Wednesday, 29 May 2013

Indian Film Festival of Melbourne 2013: A recap.

The 2013 Indian Film Festival came to a serendipitous close on 22 May with a screening of 'Bombay Talkies', a film that points the way towards a bold future for Bollywood and, likewise, next year's IFFM. Comprised of four short films by four of India's leading directors -- Karan Johar, Dibakar Banerjee, Zoya Akhtar and Anurag Kashyap -- 'Bombay Talkies' ended with a rousing pastiche of 100 years of Indian cinema and a flurry of Bollywood's brightest stars:

The film's final story involved a man's unhinged attempt to get Amitabh Bachchan to take a bite of a murabba for the sake of his dying father. Fitting, and ironic, as Mr Bachchan was originally scheduled to close this year's IFFM with a screening of his 1975 hit 'Deewaar'. In a brief speech before the film, festival director Mitu Bhowmick Lange apologised for Mr Bachchan's absence and shared an assurance from Big B's people that the Bollywood legend would attend next year's IFFM.

Let's hope.

Opening night starpower.
The festival kicked off 3 May at Hoyt's Melbourne Central with a screening of the first film ever made in India on the 100th anniversary -- to the day -- of its premiere at Coronation Cinematograph in Mumbai.
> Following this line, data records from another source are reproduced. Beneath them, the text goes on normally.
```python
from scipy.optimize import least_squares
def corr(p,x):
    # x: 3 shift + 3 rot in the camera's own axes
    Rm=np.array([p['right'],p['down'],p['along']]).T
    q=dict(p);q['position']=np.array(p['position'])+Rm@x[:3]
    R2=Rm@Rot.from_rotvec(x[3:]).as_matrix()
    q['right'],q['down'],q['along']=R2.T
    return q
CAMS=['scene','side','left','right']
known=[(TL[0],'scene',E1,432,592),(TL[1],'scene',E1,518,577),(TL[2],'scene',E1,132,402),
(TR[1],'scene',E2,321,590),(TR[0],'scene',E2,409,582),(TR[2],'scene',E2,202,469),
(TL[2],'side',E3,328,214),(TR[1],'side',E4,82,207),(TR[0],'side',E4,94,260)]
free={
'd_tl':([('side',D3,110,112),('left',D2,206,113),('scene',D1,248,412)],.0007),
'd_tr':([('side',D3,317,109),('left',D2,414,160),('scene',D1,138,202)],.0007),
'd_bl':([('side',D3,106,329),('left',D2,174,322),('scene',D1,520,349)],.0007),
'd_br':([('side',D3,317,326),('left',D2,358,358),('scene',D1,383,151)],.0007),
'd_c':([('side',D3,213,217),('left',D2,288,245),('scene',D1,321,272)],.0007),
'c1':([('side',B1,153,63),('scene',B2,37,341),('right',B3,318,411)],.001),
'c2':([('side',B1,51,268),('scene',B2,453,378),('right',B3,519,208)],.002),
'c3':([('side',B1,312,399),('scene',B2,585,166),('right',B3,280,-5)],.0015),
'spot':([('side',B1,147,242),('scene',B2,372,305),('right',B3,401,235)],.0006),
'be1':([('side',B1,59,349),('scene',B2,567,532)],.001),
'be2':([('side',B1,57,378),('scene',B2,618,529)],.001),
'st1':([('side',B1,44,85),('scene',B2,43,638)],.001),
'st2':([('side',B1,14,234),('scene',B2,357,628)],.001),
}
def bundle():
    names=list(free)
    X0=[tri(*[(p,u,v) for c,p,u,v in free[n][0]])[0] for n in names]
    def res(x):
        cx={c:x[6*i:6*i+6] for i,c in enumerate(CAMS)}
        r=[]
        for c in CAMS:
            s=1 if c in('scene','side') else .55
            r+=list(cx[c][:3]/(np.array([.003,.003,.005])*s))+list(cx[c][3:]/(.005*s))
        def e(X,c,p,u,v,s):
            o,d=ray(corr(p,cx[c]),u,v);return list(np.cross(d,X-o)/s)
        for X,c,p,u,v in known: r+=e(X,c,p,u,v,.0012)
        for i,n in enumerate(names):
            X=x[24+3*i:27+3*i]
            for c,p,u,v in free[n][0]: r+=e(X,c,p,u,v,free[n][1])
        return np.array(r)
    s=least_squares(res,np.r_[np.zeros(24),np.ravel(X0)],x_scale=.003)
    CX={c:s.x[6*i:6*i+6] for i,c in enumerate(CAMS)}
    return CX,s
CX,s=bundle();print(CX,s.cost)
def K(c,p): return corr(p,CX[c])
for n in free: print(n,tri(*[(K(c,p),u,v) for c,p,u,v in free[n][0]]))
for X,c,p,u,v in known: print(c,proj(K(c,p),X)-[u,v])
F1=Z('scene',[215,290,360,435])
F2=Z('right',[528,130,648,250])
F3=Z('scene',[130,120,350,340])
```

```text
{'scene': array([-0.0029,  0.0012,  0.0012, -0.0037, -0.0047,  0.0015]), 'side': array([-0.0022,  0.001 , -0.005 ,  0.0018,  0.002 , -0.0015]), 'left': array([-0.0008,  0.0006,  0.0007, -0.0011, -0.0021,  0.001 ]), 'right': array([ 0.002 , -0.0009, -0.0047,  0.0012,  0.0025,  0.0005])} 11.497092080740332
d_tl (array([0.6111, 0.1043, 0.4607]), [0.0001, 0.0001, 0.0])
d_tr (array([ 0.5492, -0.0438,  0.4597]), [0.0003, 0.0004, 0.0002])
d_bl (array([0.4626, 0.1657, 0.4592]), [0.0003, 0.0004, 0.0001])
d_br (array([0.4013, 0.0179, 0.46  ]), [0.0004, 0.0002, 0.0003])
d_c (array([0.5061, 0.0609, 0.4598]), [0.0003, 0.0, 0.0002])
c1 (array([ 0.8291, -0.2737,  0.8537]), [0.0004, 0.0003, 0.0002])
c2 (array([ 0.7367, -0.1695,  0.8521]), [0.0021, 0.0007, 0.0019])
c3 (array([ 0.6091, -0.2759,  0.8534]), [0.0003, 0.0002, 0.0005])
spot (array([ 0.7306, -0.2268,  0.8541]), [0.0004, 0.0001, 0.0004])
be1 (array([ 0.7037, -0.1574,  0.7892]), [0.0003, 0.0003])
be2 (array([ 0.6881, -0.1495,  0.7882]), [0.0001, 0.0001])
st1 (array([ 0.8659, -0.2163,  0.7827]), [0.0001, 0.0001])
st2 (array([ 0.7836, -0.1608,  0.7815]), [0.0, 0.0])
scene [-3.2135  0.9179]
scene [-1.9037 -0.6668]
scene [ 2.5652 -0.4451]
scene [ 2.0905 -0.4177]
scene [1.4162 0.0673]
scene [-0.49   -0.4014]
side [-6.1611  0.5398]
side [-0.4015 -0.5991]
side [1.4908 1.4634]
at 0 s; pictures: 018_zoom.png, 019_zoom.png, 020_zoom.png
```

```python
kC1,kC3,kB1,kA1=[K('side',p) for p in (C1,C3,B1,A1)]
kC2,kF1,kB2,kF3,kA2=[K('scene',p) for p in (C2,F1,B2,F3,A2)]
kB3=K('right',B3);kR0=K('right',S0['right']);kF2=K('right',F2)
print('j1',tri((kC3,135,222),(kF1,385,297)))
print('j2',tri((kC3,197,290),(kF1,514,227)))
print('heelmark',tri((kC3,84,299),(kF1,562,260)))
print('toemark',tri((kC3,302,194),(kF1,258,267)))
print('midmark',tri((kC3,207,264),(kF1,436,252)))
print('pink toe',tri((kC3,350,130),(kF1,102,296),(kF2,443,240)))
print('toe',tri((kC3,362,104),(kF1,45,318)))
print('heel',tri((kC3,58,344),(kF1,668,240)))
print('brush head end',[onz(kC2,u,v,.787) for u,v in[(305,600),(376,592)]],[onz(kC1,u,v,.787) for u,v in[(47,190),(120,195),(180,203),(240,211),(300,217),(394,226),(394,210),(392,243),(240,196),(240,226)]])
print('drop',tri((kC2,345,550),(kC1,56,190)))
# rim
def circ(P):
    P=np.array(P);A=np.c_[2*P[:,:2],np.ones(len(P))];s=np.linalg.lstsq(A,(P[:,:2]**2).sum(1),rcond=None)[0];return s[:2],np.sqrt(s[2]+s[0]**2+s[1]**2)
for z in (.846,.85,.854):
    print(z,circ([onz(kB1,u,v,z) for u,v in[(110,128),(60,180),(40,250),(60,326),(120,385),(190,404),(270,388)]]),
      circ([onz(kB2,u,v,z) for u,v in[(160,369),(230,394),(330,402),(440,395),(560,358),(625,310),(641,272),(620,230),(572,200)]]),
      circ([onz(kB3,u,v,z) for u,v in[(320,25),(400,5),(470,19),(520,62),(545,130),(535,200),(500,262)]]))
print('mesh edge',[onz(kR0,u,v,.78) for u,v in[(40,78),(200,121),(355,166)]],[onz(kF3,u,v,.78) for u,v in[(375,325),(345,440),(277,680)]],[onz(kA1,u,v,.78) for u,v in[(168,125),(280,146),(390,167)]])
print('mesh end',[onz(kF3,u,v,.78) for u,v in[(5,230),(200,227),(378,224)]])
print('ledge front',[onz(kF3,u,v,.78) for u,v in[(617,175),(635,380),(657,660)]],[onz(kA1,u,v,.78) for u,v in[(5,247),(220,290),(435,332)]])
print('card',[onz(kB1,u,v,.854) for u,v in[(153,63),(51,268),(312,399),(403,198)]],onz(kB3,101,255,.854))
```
The surviving reels of the silent 'Raja Harishchandra' were accompanied by a quartet of musicians who brought welcome warmth to the cinema's sterile environs. This was followed by a screening of 'Harishcandrachi Factory', a 2009 film about Govind Phalke, the maker of 'Raja Harishchandra' and the man recognised as the father of Indian cinema. Attendees were treated to a cross-section of familiar Indian cinema faces (as shown above, from left to right):

-- Director Kabir Khan, who quietly presided over a Bollywood dance contest in Fed Square the following night before giving a masterclass the next day about his move from documentary filmmaker to director of the second highest-grossing Bollywood film of all time, 'Ek Tha Tiger'
-- Dancer/actor/director Prabhudeva, also a judge at the dance contest, and who was urged to 'DANCE DANCE DANCE' by the Fed Square crowd each time his thin frame got on stage
Simi Garewal and Vidya Balan
-- Newcomer Girish Kumar, who did little to inspire confidence in his future as a Bollywood leading man
-- Former actor and current director/TV talk show host Simi Garewal (standing here with Vidya Balan), who gave a thought-provoking presentation at Maelbourne University on the evolution -- or not -- of women in Indian cinema
-- Actor and 2-time IFFM ambassador Vidya Balan, who was her usual delightful self
-- Choreographer/director/actress Farah Khan, who was the lead judge of the dance contest and whose natural humour would be the envy of any standup comedian
-- Indian cinema royalty Pamela Chopra, widow of Yash Chopra, who was gently coerced into singing a snippet of a tune from 'Veer-Zaara', one of her husband's many mega-hits and a film whose soundtrack was released at the same time Aradhna and I met in 2004. In other words, it's a sentimental favourite.
-- Previously mentioned and very pregnant festival director
Mitu Bhowmick Lange. (Vidya's bodyguard is standing behind Mitu -- my wife Aradhna recognised him from last year's film festival. She was pleased to see him again. Let's leave it at that.)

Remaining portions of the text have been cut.